Da “Bond girl” a spie sotto copertura: alla Cia tre agenti su quattro sono donne
Nella mitica saga di James Bond, tra intrighi internazionali e affaire sentimentali, per decenni al massimo alle donne è spettato il ruolo di “Bond girl”. Indimenticabili protagoniste di tanti di quei successi, le protagoniste femminili nella finzione filmica al massimo arrivavano a carpire i segreti del cuore dell’agente 007. Tanto che il pubblico si trovò spiazzato quando, a partire dal 1995, la serie cinematografica promosse Judy Dench a capo dell’M16, il Secret Intelligence Service britannico. Da Miss Moneypenny a M in gonnella ne è passata di acqua sotto i ponti… e non solo al cinema. È notizia di oggi, infatti, che la Central Intelligence Agency, la più famosa e potente agenzia di spionaggio sulla faccia terrestre, registra una scalata al vertice tutta al femminile: il gentil sesso – rivelano i dati più recenti sovvertendo abitudini gerarchiche e convenzioni interne – ha sferrato un vero e proprio assalto alla Cia. Entrate dalla porta di servizio nella cittadella dei poteri e dei segreti, regno incontrastato del machismo sotto mentite spoglie, e relegate quasi esclusivamente a ruoli amministrativi, oggi tre elementi su quattro dell’Intelligence più rinomata del globo sono donne. E donne sono cinque su otto dei dirigenti più importanti dell’agenzia federale. E pensare che solo vent’anni fa era impensabile anche solo ipotizzare la possibilità di quote rosa ai posti di comando della Cia: uno novità aziendale, quella odierna, ascrivibile in gran parte allo sdoganamento voluto e perseguito dall’attuale capo della Cia John Brennan, come dal suo predecessore generale David Petraeus, e celebrato nel corso di un recente convegno intitolato “Da dattilografe a capofila”. Così, ogni mattina alle 8,30, quando al settimo piano del quartier generale di Langley in Virginia si apre il primo briefing giornaliero dei dirigenti dello spionaggio Usa, al fianco di Brennan siedono solo graziose e agguerrite colleghe: alla sua destra il direttore esecutivo dell’Agenzia Meroe Park e alla sua sinistra il vicedirettore, Avril Haines. Di fronte è sempre presente poi il direttore delle operazioni di Intelligence, Fran Moore. E quando Breannan è in missione, è Avril a prendere la barra del timone.
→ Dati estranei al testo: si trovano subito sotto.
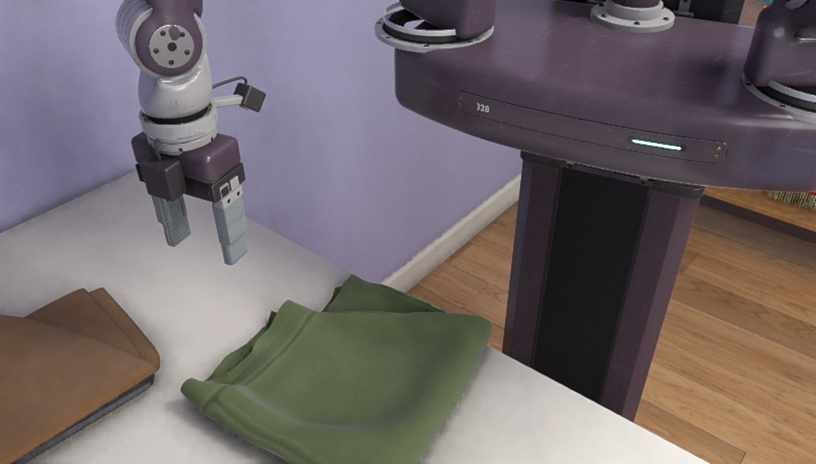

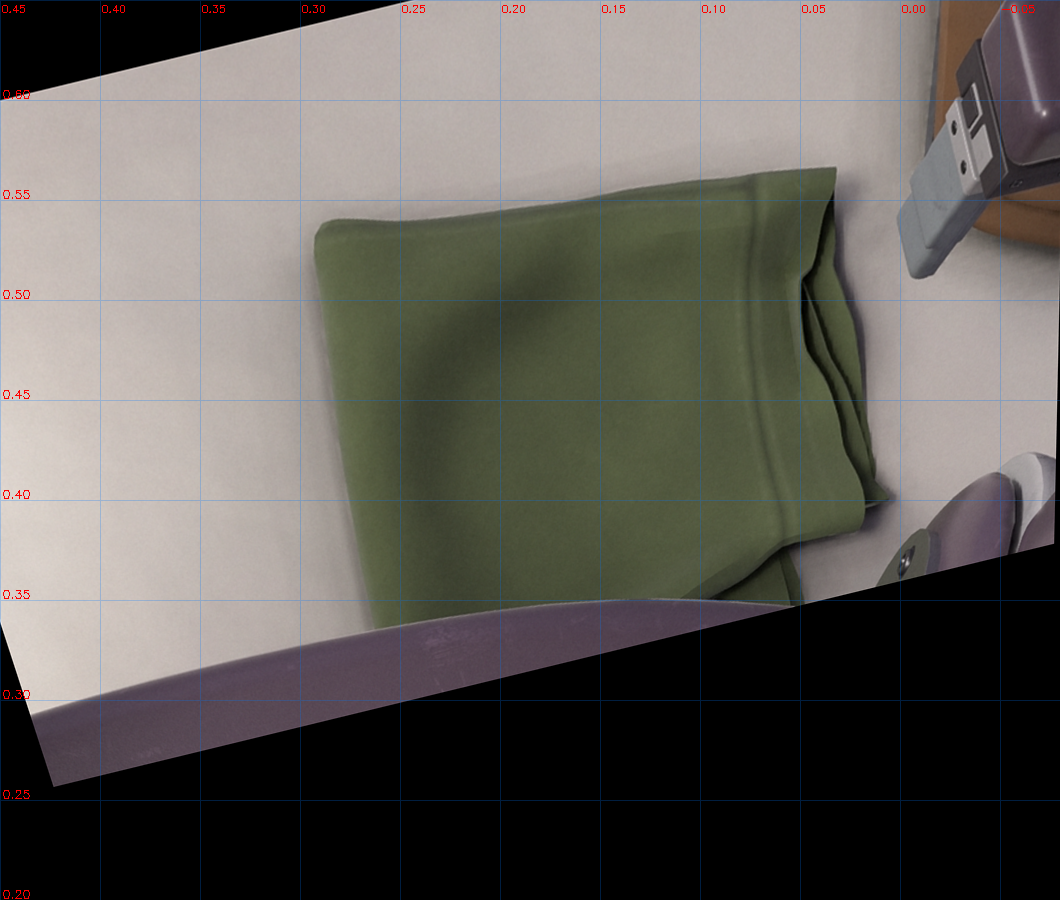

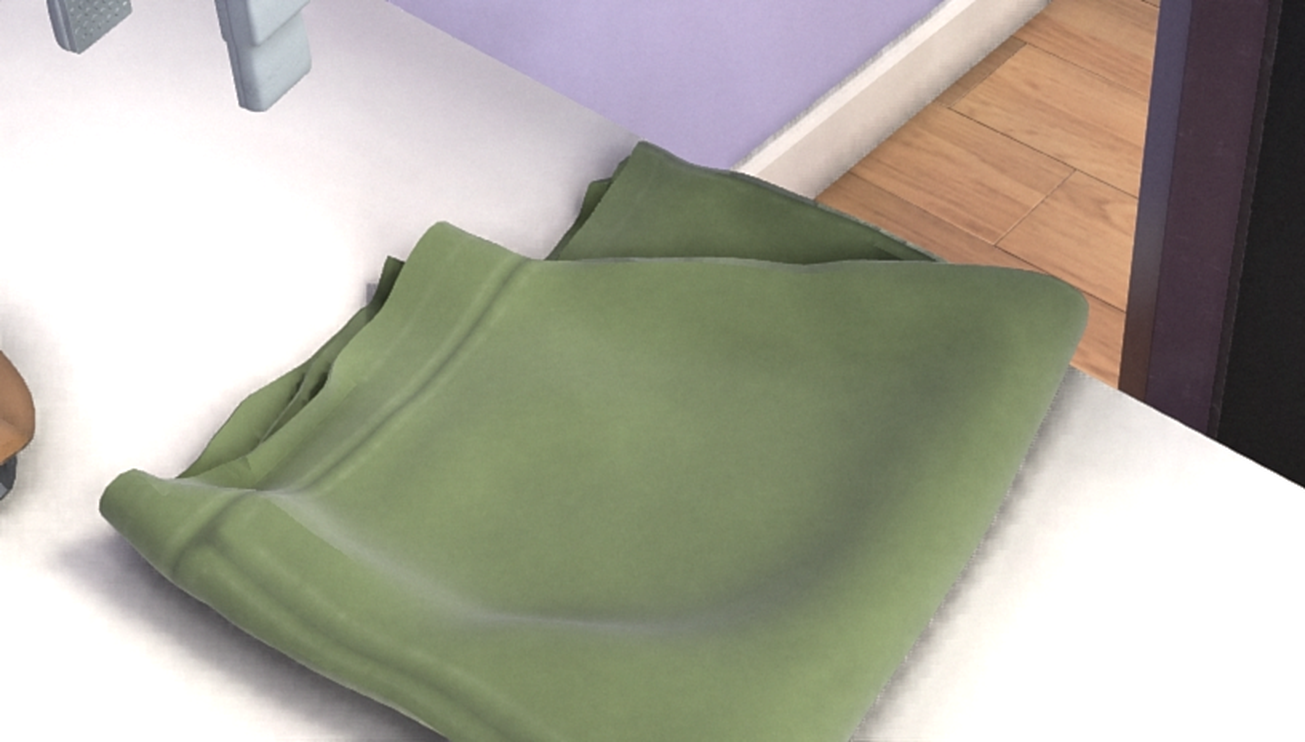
Donne in carriera che hanno rivoluzionato in rosa immagine e politica dell’agenzia, che se è vero che dalla sua creazione nel 1947 ebbe più donne tra i suoi impiegati della tipica impresa Usa, è vero anche che non ha mai dato loro la possibilità di scalare la vetta e piantare la bandierina ai piani alti. Una rivoluzione rosa per cui oggi – e dati e atti del convegno lo stigmatizzano in numeri e percentuali – quasi la metà dei dipendenti dell’Agenzia sono donne. Una verità statistica suffragata anche dalle cifre relative alla qualità dei loro impieghi: il 47% degli analisti di intelligence sono donne, così come il 59% degli staff di supporto che guidano tutto, dalle comunicazioni interne alla sicurezza. Non solo: nel 2012 il 40% delle spie “undercover” sono state donne, sovvertendo una legge non scritta ma rispettata fino al quel momento: per decenni nessuna spia in gonnella era ammessa alla sezione operazioni clandestine. Niente donne sotto copertura. Niente 007 con giacca, pantalone e tacco 12. Niente affascinanti spie che sotto la muta sfoderano un fasciante abito da sera e all’open bar di un elegante albergo ordinano un Martini agitato, non mescolato. E infatti, l’indagine Usa ci dice che le “specialiste” nel 1980 erano il 9%, mentre oggi sono il 44%. Così come, sempre più frequentemente, sono donne a guidare sedi estere in zone nevralgiche e pericolose. E i successi sul terreno fioccano: a dare una caccia senza tregua al nemico numero uno degli Stati Uniti, Bin Laden, sino a scovarlo, guarda caso fu proprio la cosiddetta “banda delle sorelle”: un team di donne analiste dell’unità segreta “Alec Station”. E ancora: a stanare e catturare il terrorista di Al-Qaida Abu Musab Zarqawi in Iran fu un’altra equipe tutta rosa, capitanata da Nada Bakos, che non a caso sulla vicenda sta scrivendo un libro giustificando il segreto di tanto successo femminile in un campo notoriamente in appalto a soli uomini con un semplice argomento: «Noi donne vediamo i rischi a lungo termine. Forse perchè siamo aggressive nella protezione dei nostri figli»… Spie, si, insomma, ma guidate in missione come nella vita soprattutto da un insopprimibile istinto materno: un’arma segreta che neppure Sean Connery avrebbe potuto sferrare.